The six-month reliability check with Alpha-hexylcinnamaldehyde indicates that the Local Lymph Node Assay as performed at the testing facility is an appropriate model for testing for contact hypersensitivity.

Under the conditions of this study the test material was determined to be sensitising (category 1A).

Migrated from Short description of key information:
Sensitising (LLNA); OECD 429, EU Method B.42 and EPA OPPTS 870.2600

Justification for selection of skin sensitisation endpoint:
Only one study available.

Respiratory sensitisation

Endpoint conclusion

Endpoint conclusion:

no study available

Justification for classification or non-classification

The SI values calculated for the test material concentrations 2.5, 5 and 10 % were 9.9, 11.9 and 16.3, respectively.

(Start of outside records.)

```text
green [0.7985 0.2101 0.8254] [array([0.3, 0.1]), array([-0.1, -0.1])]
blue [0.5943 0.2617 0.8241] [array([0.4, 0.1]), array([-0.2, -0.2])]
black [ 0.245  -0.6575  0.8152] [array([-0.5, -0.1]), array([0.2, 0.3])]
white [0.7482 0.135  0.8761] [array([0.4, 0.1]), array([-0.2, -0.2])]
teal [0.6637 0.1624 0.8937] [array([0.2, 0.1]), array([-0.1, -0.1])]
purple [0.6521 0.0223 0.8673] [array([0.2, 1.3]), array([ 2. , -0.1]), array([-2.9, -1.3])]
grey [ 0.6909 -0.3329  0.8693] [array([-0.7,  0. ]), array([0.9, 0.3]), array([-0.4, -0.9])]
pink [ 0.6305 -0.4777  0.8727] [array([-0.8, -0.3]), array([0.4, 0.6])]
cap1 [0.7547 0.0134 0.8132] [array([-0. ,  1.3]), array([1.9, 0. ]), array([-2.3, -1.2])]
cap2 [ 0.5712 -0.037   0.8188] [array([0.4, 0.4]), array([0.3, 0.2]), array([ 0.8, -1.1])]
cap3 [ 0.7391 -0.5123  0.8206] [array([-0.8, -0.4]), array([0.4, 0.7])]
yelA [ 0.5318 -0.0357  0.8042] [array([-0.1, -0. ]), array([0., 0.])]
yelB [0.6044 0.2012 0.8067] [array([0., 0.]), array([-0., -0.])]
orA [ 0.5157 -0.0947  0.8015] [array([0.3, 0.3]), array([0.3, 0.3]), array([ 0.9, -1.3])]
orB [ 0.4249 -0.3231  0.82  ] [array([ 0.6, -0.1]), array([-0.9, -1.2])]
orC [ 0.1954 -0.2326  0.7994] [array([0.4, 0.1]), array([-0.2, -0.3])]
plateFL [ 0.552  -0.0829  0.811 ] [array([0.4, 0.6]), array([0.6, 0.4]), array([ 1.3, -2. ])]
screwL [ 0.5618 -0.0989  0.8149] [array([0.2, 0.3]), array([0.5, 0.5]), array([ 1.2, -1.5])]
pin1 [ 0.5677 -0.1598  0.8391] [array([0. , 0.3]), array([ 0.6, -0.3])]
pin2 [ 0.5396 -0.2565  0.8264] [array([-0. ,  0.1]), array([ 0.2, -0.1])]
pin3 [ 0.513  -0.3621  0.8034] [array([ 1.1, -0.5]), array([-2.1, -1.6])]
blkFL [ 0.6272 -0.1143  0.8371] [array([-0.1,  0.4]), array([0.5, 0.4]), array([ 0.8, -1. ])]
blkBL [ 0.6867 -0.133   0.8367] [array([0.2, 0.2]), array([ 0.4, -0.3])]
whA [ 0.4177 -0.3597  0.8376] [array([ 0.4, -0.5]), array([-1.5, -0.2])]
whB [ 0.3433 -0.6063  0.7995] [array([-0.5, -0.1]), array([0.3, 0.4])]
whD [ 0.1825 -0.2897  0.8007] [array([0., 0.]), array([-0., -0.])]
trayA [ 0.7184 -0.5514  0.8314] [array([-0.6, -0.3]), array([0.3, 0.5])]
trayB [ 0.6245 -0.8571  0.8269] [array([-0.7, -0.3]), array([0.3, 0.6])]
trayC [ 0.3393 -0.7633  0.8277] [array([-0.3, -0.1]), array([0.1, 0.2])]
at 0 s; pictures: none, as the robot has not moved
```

The data show a clear dose response and a slope ratio of 0.175 was calculated indicating that extrapolation can provide a reliable estimation of the EC3 value. An estimated EC3 value of 0.2% was calculated. Substances with an EC3 value less than or equal to 2% are classified in Category 1A.

In accordance with the criteria for classification as defined in Annex I, Regulation (EC) No. 1272/2008, the substance requires classification with respect to skin sensitisation as Category 1A (H317: may cause an allergic skin reaction).